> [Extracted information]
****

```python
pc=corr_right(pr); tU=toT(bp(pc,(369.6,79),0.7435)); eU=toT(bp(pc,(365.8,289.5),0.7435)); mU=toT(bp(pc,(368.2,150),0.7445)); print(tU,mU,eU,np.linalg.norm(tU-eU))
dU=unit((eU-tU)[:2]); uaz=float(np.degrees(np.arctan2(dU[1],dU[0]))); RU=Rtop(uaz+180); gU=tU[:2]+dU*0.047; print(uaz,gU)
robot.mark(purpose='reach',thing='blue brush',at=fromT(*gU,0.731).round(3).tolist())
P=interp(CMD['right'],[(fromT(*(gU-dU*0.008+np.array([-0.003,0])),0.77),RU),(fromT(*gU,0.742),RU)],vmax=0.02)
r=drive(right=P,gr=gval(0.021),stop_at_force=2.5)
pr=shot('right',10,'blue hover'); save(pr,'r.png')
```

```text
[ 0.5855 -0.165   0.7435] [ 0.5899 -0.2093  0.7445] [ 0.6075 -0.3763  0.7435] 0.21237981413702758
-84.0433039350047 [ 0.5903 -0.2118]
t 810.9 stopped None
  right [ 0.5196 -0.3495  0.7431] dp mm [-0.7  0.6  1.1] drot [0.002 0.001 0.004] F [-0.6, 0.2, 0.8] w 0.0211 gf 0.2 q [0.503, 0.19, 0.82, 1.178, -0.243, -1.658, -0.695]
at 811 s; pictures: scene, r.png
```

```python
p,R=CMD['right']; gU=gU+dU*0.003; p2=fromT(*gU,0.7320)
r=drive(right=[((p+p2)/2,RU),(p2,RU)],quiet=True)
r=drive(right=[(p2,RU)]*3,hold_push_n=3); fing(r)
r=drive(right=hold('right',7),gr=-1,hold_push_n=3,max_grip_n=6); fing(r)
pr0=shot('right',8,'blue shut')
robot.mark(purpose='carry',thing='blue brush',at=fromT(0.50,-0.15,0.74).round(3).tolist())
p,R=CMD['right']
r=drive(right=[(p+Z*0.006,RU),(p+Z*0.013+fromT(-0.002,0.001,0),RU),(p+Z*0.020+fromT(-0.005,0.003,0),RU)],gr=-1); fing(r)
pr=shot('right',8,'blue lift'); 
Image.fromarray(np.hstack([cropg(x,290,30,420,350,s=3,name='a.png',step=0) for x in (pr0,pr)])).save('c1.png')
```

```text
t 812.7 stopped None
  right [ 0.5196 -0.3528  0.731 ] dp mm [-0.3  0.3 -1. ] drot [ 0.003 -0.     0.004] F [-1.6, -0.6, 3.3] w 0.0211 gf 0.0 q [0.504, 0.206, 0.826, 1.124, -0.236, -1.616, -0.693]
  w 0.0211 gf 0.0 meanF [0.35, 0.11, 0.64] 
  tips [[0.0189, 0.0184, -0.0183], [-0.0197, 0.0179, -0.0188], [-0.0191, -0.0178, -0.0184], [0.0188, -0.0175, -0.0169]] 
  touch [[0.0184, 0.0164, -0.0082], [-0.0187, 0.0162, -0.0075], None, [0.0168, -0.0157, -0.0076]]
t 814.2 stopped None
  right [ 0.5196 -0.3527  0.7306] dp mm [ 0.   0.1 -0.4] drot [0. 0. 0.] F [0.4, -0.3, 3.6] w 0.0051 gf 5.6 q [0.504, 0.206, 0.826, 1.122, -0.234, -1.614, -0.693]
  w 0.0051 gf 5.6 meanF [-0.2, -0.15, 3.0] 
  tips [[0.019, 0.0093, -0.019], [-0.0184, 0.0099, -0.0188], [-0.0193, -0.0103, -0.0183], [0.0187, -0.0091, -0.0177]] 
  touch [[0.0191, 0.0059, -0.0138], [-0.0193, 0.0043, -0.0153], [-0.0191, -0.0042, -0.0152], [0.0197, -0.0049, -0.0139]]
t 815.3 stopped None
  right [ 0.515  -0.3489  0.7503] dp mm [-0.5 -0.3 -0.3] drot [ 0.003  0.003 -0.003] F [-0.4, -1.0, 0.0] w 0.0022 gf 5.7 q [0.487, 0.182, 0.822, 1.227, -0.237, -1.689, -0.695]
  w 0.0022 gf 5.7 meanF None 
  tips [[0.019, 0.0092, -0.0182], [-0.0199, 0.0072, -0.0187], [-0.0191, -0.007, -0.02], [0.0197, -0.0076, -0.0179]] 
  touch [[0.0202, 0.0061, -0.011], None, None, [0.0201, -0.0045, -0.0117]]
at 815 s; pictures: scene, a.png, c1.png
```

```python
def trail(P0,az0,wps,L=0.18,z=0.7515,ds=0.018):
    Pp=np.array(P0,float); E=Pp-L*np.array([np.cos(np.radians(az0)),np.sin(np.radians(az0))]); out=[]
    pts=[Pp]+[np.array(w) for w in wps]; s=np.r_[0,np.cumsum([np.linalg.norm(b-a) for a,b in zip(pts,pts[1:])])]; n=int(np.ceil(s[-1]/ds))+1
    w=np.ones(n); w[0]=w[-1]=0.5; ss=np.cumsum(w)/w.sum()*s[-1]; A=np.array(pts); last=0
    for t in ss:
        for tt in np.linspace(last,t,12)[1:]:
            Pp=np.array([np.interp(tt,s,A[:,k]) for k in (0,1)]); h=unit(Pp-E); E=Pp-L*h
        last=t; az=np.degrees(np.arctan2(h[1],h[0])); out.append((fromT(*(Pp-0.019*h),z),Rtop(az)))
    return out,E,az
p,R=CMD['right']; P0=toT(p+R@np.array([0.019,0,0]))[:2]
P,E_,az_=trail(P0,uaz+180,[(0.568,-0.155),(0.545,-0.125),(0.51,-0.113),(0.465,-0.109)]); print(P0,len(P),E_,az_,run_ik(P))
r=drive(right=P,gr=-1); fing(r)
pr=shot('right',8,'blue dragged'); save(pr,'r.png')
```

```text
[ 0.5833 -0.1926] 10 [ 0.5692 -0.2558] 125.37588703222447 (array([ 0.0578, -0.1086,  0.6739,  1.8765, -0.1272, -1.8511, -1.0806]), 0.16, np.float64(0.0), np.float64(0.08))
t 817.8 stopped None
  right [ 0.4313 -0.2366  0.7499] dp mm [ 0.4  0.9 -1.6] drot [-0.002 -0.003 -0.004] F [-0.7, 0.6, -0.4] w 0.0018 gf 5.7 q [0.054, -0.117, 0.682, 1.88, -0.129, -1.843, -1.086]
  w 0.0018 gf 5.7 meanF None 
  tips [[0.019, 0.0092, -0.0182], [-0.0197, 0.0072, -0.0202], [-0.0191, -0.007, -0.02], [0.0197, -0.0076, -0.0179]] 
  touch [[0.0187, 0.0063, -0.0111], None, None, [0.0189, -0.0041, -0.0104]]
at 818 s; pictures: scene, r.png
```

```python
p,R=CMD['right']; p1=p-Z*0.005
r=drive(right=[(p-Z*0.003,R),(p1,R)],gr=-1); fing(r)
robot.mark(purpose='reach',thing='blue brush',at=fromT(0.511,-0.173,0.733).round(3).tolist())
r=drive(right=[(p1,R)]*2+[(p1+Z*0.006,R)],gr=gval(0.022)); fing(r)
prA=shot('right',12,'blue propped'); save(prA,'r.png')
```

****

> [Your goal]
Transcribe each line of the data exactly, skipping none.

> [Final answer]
```python
pc=corr_right(pr); tU=toT(bp(pc,(369.6,79),0.7435)); eU=toT(bp(pc,(365.8,289.5),0.7435)); mU=toT(bp(pc,(368.2,150),0.7445)); print(tU,mU,eU,np.linalg.norm(tU-eU))
dU=unit((eU-tU)[:2]); uaz=float(np.degrees(np.arctan2(dU[1],dU[0]))); RU=Rtop(uaz+180); gU=tU[:2]+dU*0.047; print(uaz,gU)
robot.mark(purpose='reach',thing='blue brush',at=fromT(*gU,0.731).round(3).tolist())
P=interp(CMD['right'],[(fromT(*(gU-dU*0.008+np.array([-0.003,0])),0.77),RU),(fromT(*gU,0.742),RU)],vmax=0.02)
r=drive(right=P,gr=gval(0.021),stop_at_force=2.5)
pr=shot('right',10,'blue hover'); save(pr,'r.png')
```

```text
[ 0.5855 -0.165   0.7435] [ 0.5899 -0.2093  0.7445] [ 0.6075 -0.3763  0.7435] 0.21237981413702758
-84.0433039350047 [ 0.5903 -0.2118]
t 810.9 stopped None
  right [ 0.5196 -0.3495  0.7431] dp mm [-0.7  0.6  1.1] drot [0.002 0.001 0.004] F [-0.6, 0.2, 0.8] w 0.0211 gf 0.2 q [0.503, 0.19, 0.82, 1.178, -0.243, -1.658, -0.695]
at 811 s; pictures: scene, r.png
```

```python
p,R=CMD['right']; gU=gU+dU*0.003; p2=fromT(*gU,0.7320)
r=drive(right=[((p+p2)/2,RU),(p2,RU)],quiet=True)
r=drive(right=[(p2,RU)]*3,hold_push_n=3); fing(r)
r=drive(right=hold('right',7),gr=-1,hold_push_n=3,max_grip_n=6); fing(r)
pr0=shot('right',8,'blue shut')
robot.mark(purpose='carry',thing='blue brush',at=fromT(0.50,-0.15,0.74).round(3).tolist())
p,R=CMD['right']
r=drive(right=[(p+Z*0.006,RU),(p+Z*0.013+fromT(-0.002,0.001,0),RU),(p+Z*0.020+fromT(-0.005,0.003,0),RU)],gr=-1); fing(r)
pr=shot('right',8,'blue lift'); 
Image.fromarray(np.hstack([cropg(x,290,30,420,350,s=3,name='a.png',step=0) for x in (pr0,pr)])).save('c1.png')
```

```text
t 812.7 stopped None
  right [ 0.5196 -0.3528  0.731 ] dp mm [-0.3  0.3 -1. ] drot [ 0.003 -0.     0.004] F [-1.6, -0.6, 3.3] w 0.0211 gf 0.0 q [0.504, 0.206, 0.826, 1.124, -0.236, -1.616, -0.693]
  w 0.0211 gf 0.0 meanF [0.35, 0.11, 0.64] 
  tips [[0.0189, 0.0184, -0.0183], [-0.0197, 0.0179, -0.0188], [-0.0191, -0.0178, -0.0184], [0.0188, -0.0175, -0.0169]] 
  touch [[0.0184, 0.0164, -0.0082], [-0.0187, 0.0162, -0.0075], None, [0.0168, -0.0157, -0.0076]]
t 814.2 stopped None
  right [ 0.5196 -0.3527  0.7306] dp mm [ 0.   0.1 -0.4] drot [0. 0. 0.] F [0.4, -0.3, 3.6] w 0.0051 gf 5.6 q [0.504, 0.206, 0.826, 1.122, -0.234, -1.614, -0.693]
  w 0.0051 gf 5.6 meanF [-0.2, -0.15, 3.0] 
  tips [[0.019, 0.0093, -0.019], [-0.0184, 0.0099, -0.0188], [-0.0193, -0.0103, -0.0183], [0.0187, -0.0091, -0.0177]] 
  touch [[0.0191, 0.0059, -0.0138], [-0.0193, 0.0043, -0.0153], [-0.0191, -0.0042, -0.0152], [0.0197, -0.0049, -0.0139]]
t 815.3 stopped None
  right [ 0.515  -0.3489  0.7503] dp mm [-0.5 -0.3 -0.3] drot [ 0.003  0.003 -0.003] F [-0.4, -1.0, 0.0] w 0.0022 gf 5.7 q [0.487, 0.182, 0.822, 1.227, -0.237, -1.689, -0.695]
  w 0.0022 gf 5.7 meanF None 
  tips [[0.019, 0.0092, -0.0182], [-0.0199, 0.0072, -0.0187], [-0.0191, -0.007, -0.02], [0.0197, -0.0076, -0.0179]] 
  touch [[0.0202, 0.0061, -0.011], None, None, [0.0201, -0.0045, -0.0117]]
at 815 s; pictures: scene, a.png, c1.png
```

```python
def trail(P0,az0,wps,L=0.18,z=0.7515,ds=0.018):
    Pp=np.array(P0,float); E=Pp-L*np.array([np.cos(np.radians(az0)),np.sin(np.radians(az0))]); out=[]
    pts=[Pp]+[np.array(w) for w in wps]; s=np.r_[0,np.cumsum([np.linalg.norm(b-a) for a,b in zip(pts,pts[1:])])]; n=int(np.ceil(s[-1]/ds))+1
    w=np.ones(n); w[0]=w[-1]=0.5; ss=np.cumsum(w)/w.sum()*s[-1]; A=np.array(pts); last=0
    for t in ss:
        for tt in np.linspace(last,t,12)[1:]:
            Pp=np.array([np.interp(tt,s,A[:,k]) for k in (0,1)]); h=unit(Pp-E); E=Pp-L*h
        last=t; az=np.degrees(np.arctan2(h[1],h[0])); out.append((fromT(*(Pp-0.019*h),z),Rtop(az)))
    return out,E,az
p,R=CMD['right']; P0=toT(p+R@np.array([0.019,0,0]))[:2]
P,E_,az_=trail(P0,uaz+180,[(0.568,-0.155),(0.545,-0.125),(0.51,-0.113),(0.465,-0.109)]); print(P0,len(P),E_,az_,run_ik(P))
r=drive(right=P,gr=-1); fing(r)
pr=shot('right',8,'blue dragged'); save(pr,'r.png')
```

```text
[ 0.5833 -0.1926] 10 [ 0.5692 -0.2558] 125.37588703222447 (array([ 0.0578, -0.1086,  0.6739,  1.8765, -0.1272, -1.8511, -1.0806]), 0.16, np.float64(0.0), np.float64(0.08))
t 817.8 stopped None
  right [ 0.4313 -0.2366  0.7499] dp mm [ 0.4  0.9 -1.6] drot [-0.002 -0.003 -0.004] F [-0.7, 0.6, -0.4] w 0.0018 gf 5.7 q [0.054, -0.117, 0.682, 1.88, -0.129, -1.843, -1.086]
  w 0.0018 gf 5.7 meanF None 
  tips [[0.019, 0.0092, -0.0182], [-0.0197, 0.0072, -0.0202], [-0.0191, -0.007, -0.02], [0.0197, -0.0076, -0.0179]] 
  touch [[0.0187, 0.0063, -0.0111], None, None, [0.0189, -0.0041, -0.0104]]
at 818 s; pictures: scene, r.png
```

```python
p,R=CMD['right']; p1=p-Z*0.005
r=drive(right=[(p-Z*0.003,R),(p1,R)],gr=-1); fing(r)
robot.mark(purpose='reach',thing='blue brush',at=fromT(0.511,-0.173,0.733).round(3).tolist())
r=drive(right=[(p1,R)]*2+[(p1+Z*0.006,R)],gr=gval(0.022)); fing(r)
prA=shot('right',12,'blue propped'); save(prA,'r.png')
```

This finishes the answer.